Как нетрудно сосчитать - на раннее детство будущего писателя легла тень войны, и те четыре года в конечном счете обернутся писательским основанием Альберта Лиханова: тому, что прожито тогда, посвящена его дилогия "Русские мальчики" и "Мужская школа", ряд повестей и рассказов.
В одном из своих интервью писатель подчеркнул особую власть и особую силу той, победной, войны, которая сама собой, в силу кровавой своей сущности не только безотцовщину породила, не только списала в распыл многие неустоявшиеся детские судьбы, но и воспитала поколение рано опаленных, но честных, мужественных, стойких ребят, подлинных наследников своих собственных отцов. В книгах Альберта Лиханова дети никогда не клянут войну за то, что она отняла у них отцов, потому как без всякого взрослого назидания сами понимают, что воевать было надо. Даже в наивных детских помыслах того времени нет пожелания отцам - спрятаться в тылу, получить бронь, наконец, сдаться врагу, только бы выжить. Впрочем, даже само это предположение я ввожу здесь исключительно задним числом, уже из нашего взбаламученного, перевернутого мира, где - да, такая мысль не просто появилась, а утверждается не таким уж малым числом растерявших отечество людей. Тогда же сама мысль о подобном была позором.
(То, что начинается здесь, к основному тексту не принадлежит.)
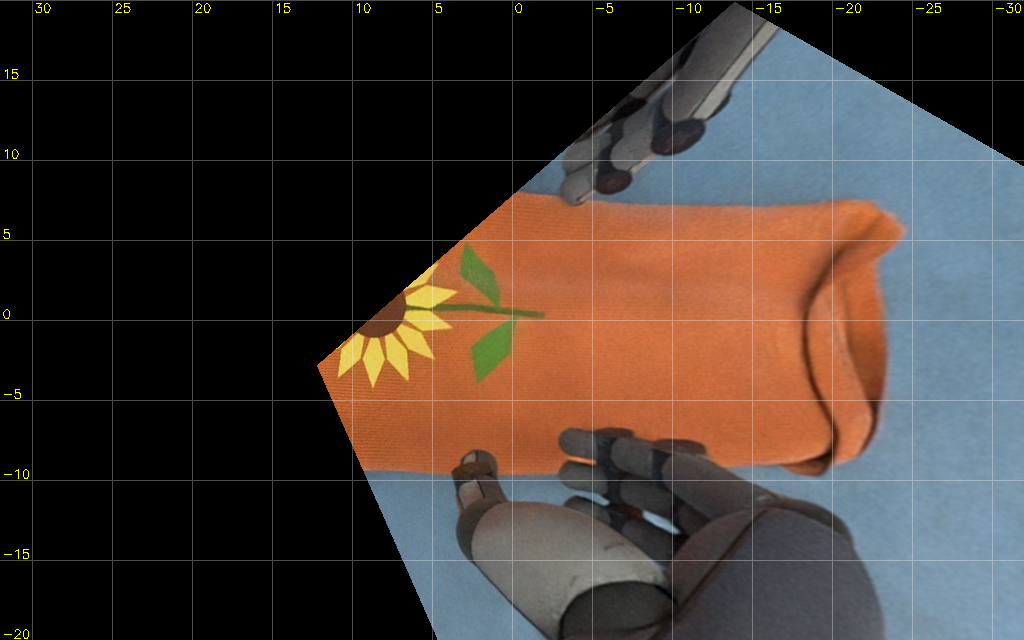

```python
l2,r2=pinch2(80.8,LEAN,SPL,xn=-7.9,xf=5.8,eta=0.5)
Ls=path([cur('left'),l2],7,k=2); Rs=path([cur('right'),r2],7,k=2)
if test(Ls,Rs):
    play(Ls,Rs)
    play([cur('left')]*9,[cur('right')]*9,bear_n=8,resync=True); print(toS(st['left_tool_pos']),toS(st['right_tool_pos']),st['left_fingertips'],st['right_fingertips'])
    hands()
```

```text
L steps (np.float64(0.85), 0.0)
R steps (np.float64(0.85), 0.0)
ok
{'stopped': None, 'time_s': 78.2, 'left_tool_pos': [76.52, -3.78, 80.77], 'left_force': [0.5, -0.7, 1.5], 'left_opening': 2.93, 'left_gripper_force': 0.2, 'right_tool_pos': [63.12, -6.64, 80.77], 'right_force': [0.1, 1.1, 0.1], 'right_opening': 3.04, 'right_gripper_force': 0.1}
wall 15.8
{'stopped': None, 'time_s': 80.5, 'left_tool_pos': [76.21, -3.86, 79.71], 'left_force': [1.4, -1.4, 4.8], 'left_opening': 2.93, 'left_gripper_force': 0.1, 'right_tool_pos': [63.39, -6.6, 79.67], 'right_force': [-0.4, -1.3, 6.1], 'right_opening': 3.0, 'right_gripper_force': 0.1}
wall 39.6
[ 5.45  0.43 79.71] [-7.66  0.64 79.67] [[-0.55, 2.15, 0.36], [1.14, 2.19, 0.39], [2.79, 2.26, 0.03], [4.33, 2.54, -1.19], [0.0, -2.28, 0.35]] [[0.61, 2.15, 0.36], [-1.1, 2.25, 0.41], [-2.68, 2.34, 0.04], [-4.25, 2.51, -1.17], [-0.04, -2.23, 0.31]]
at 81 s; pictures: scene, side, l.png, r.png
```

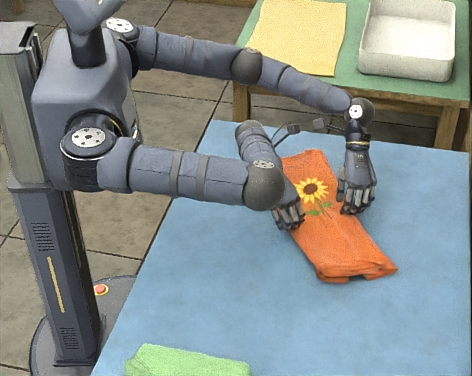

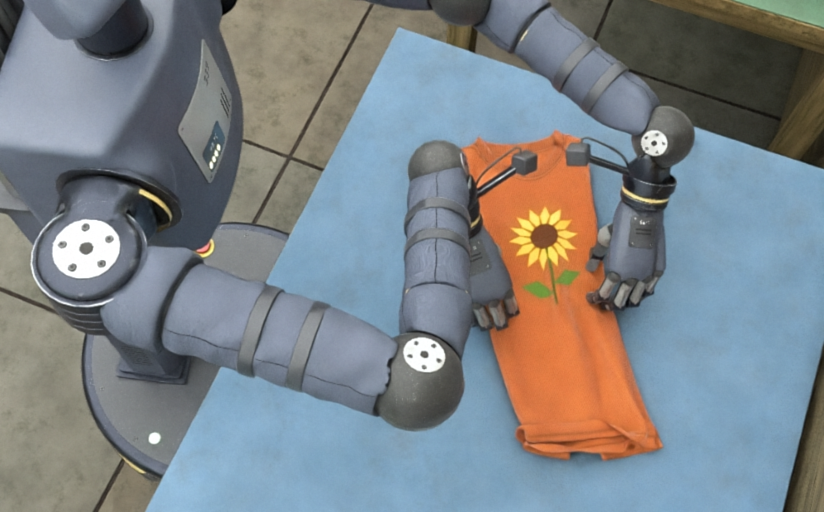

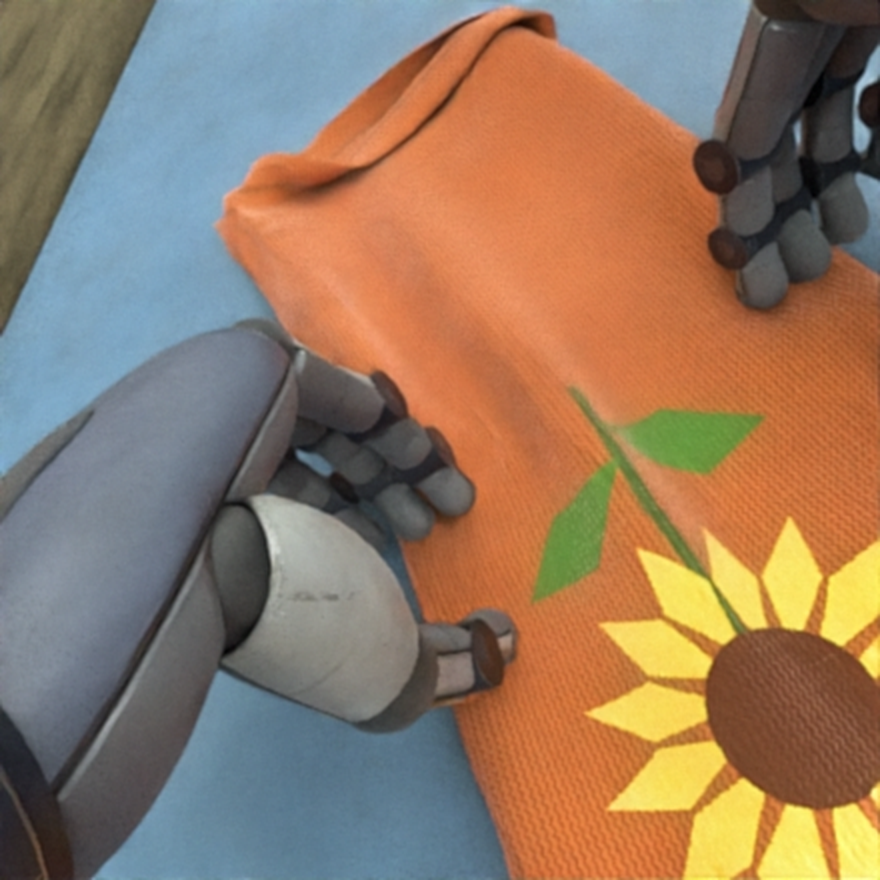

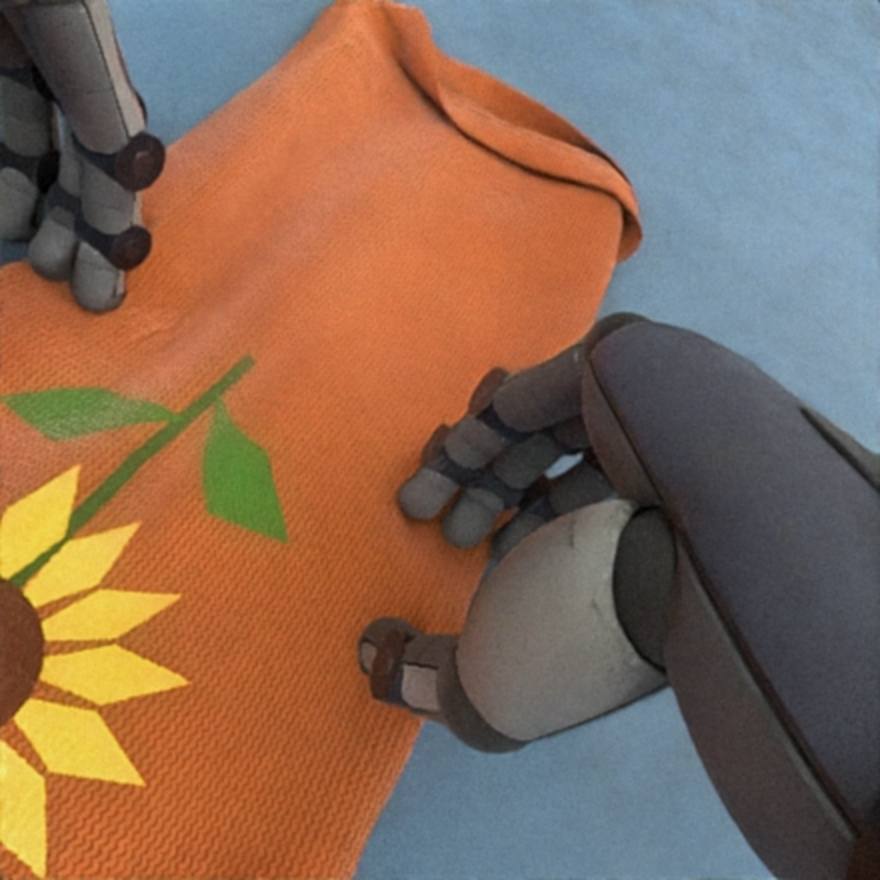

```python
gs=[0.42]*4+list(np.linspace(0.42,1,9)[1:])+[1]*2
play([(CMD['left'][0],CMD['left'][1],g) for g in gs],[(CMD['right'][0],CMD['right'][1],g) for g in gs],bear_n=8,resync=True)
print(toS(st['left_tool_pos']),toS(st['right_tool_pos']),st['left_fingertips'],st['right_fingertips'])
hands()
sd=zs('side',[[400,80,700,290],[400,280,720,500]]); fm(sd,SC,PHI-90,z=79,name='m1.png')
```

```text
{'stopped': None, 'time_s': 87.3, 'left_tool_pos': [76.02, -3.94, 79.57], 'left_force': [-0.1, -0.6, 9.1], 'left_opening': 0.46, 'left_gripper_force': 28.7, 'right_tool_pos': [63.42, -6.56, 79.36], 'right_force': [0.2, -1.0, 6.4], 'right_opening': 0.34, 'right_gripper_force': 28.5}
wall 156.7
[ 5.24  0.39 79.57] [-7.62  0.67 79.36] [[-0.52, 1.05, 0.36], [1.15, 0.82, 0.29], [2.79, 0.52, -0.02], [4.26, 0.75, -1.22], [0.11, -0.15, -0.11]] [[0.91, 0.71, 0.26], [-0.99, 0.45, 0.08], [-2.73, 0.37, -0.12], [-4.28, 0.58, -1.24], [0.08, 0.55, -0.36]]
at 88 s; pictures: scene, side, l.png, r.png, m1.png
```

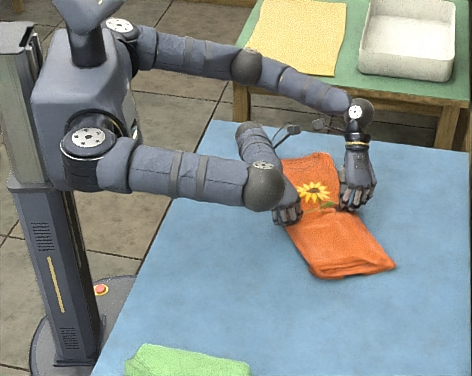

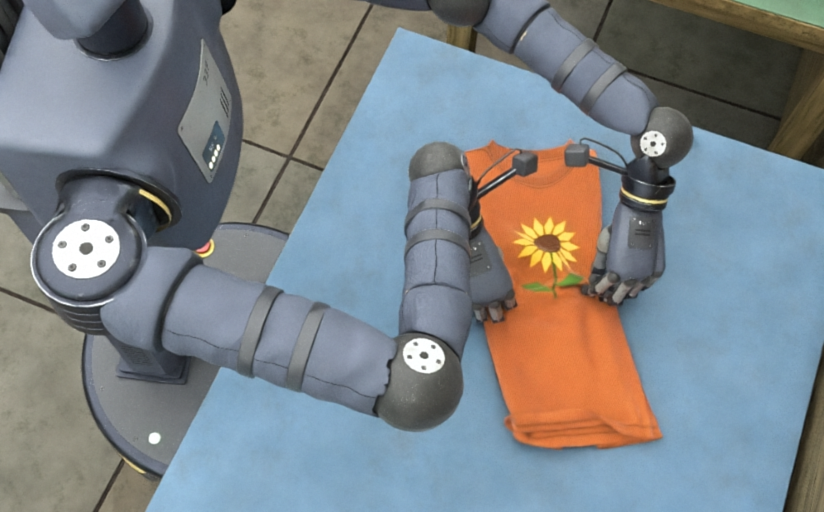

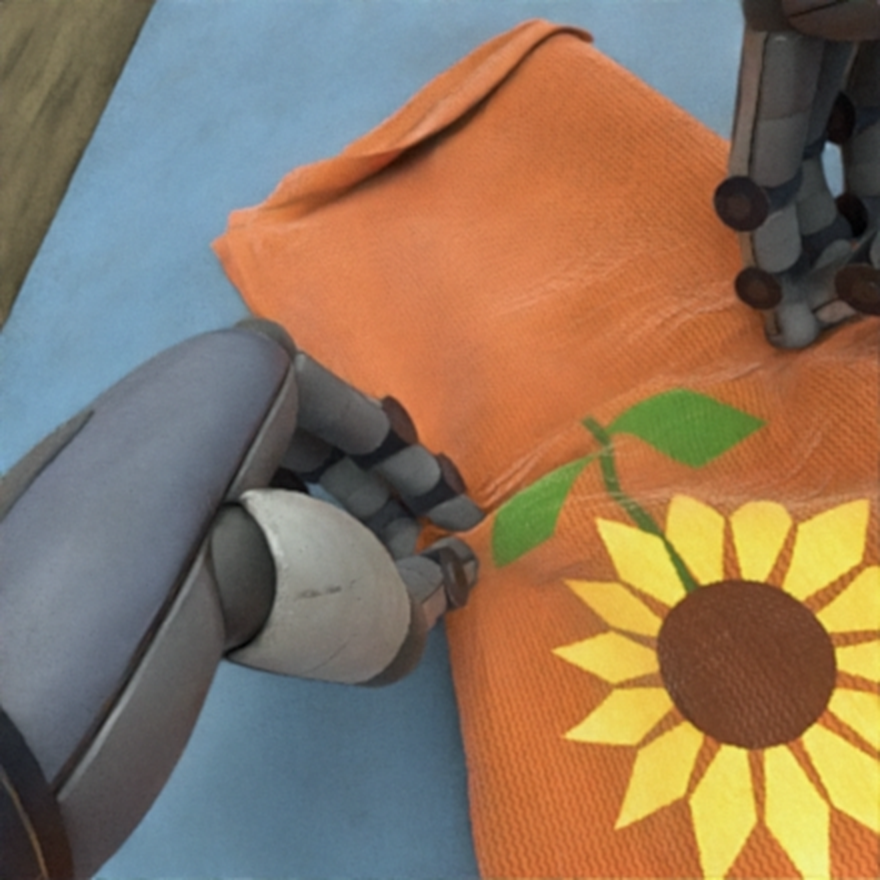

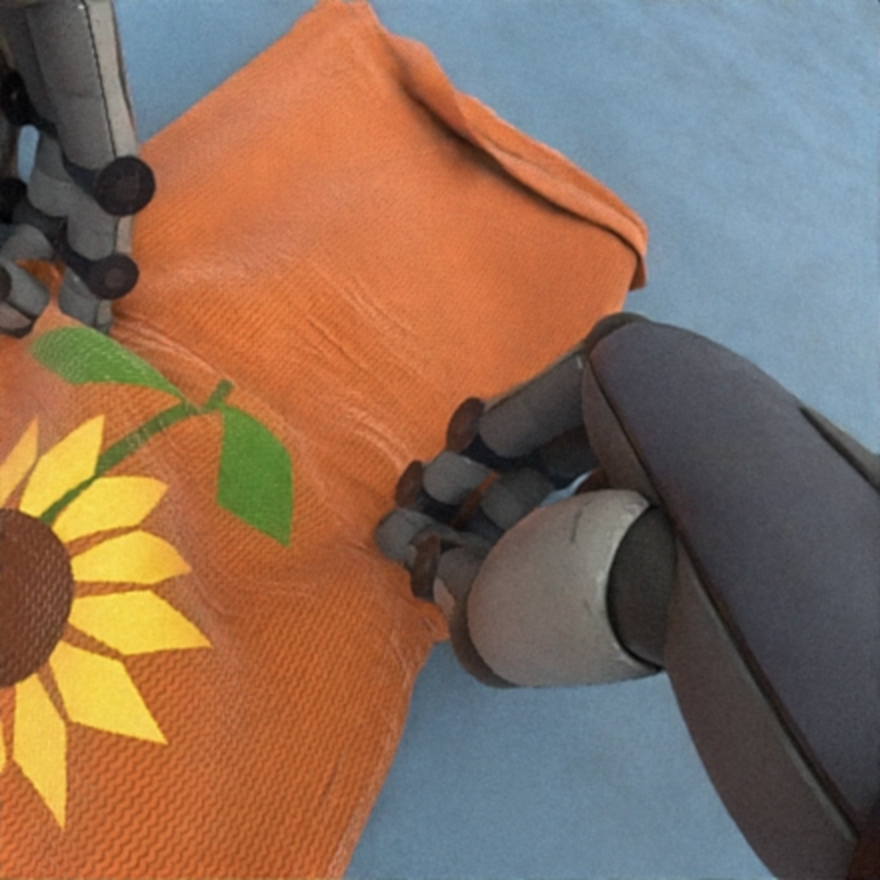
Итак, Альберт Анатольевич Лиханов родился за шесть лет до Великой Отечественной войны, а когда она закончилась, ему было десять лет. Подтверждая своими книгами педагогическое суждение Льва Толстого, что детский взгляд наиболее чистый и подлинный во всем человеческом развитии, Лиханов пишет войну детскими глазами, стремясь лишь к одному - точности и неподкупности детской памяти.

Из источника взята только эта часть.